I am trying to simulate the non-linear electrical resistive device called memristor in python. The device is characterized by a change in conductivity as an electrical field is applied, and so the relationship between applied voltage and current through the device is hysteretic and non-linear. The system is described by the equations
\begin{equation} M(x) = R_\text{ON} \cdot x + R_\text{off} \cdot (1-x) \end{equation} \begin{equation} \frac{dx}{dt} = \frac{\mu_x \cdot R_\text{ON}}{D^2}\cdot i_\text{tran}(t) \end{equation} When a voltage is applied, the region where there is charge change in thickness, so x is used here as the internal state that describes how the region of charge changes in relation to the total thickness of the layer. \begin{equation} x = \frac{w}{D}, \hspace{10pt} 0 \le x \le 1 \end{equation} I have tried to set this up in Python, but lack of understanding of differential equations and little practical experience with simulating in Python makes it difficult to spot my mistakes. I am pretty sure I have some of the basics wrong. The code looks like this:
from scipy.integrate import odeint
import numpy as np
import matplotlib.pyplot as plt
R_ON = 100 #Resistance maximum conducting state [ohm]

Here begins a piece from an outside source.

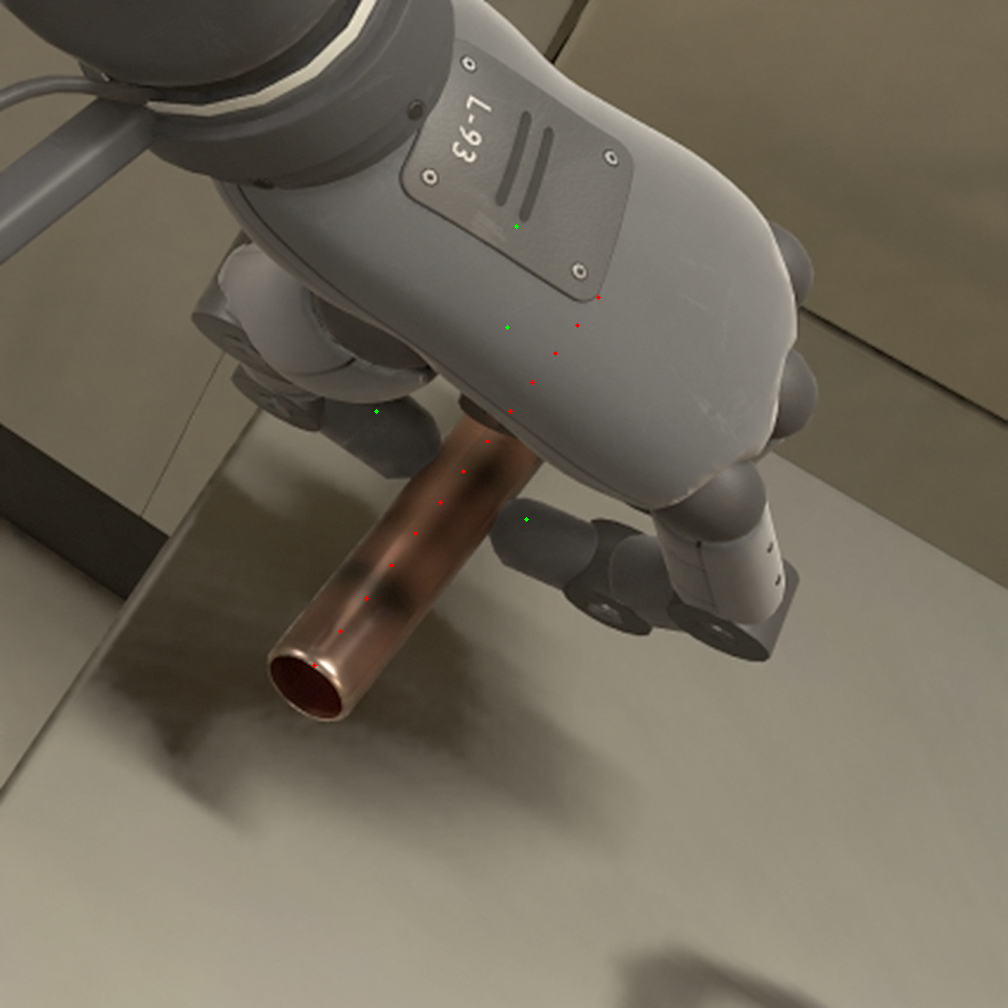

R_off = 16e3 #Resistance minimum conducting state [ohm]
W = 2*np.pi #Angular frequancy
V_0 = 5 #Volts
t0 = 0 #Time array start
tf = 1 #Time array stop
N = 50 #Array length
mu_V = 1e-14 #Oxygen vacancy mobility
D = 10e-9 #Titanium layer thickness
X0 = 0.76 #Normed charge region (initial value)
def M_tran(x):
return R_ON*x+R_off*(1-x)
def i_tran(t, x):
return (V_0*np.sin(W*t))/M_tran(x)
def odefun2(t, x):
c = (mu_V*R_ON)/(D**2)
return c*i_tran(t, x)
t = np.linspace(t0,tf,N+1)
T = odeint(odefun2, X0, t, tfirst=True)
U = np.multiply(i_tran(t, X0), M_tran(T[:,0]))
plt.plot(i_tran(t, X0), U)
Do I need a window function for x perhaps?

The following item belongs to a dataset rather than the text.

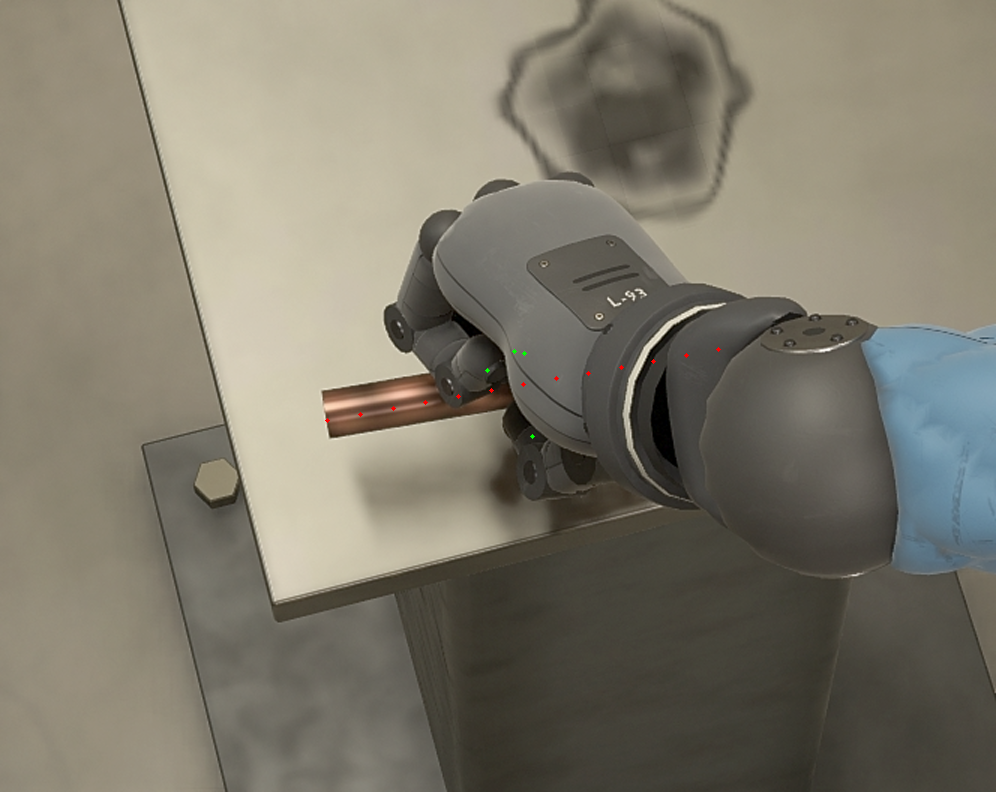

I'll attach the plot I get up if it can be of any help, although it makes no sense to me. Plot generated by this code
For completeness, the analytic solution to this question is as follows. Your ODE can be written as
$$\frac{dx}{dt}=\frac{f(t)}{x+b(1-x)}$$
where $f(t)$ is a given forcing (which has constants as well as the actual input voltage in it); note that I have absorbed your $R_{on}$ into $f$ as well. This equation can be solved as
$$\int_{x_0}^x y+b(1-y) dy = \int_0^t f(s) ds.$$
Thus
$$\frac{(1-b)x(t)^2}{2} + b x(t) - \left ( \frac{(1-b) x_0^2}{2} + bx_0 \right ) = \int_0^t f(s) ds.$$
This is just a quadratic equation that you can solve for $x(t)$ for each $t$; the coefficients are actually structured such that a solution is guaranteed to exist at least for a short time no matter what $b$ or $x_0$ is, which I find quite neat.
Numerically it looks like the only real problem with your implementation is that in the call to i_tran inside the plotter, you need to use the time-dependent values of $x$ not the initial value.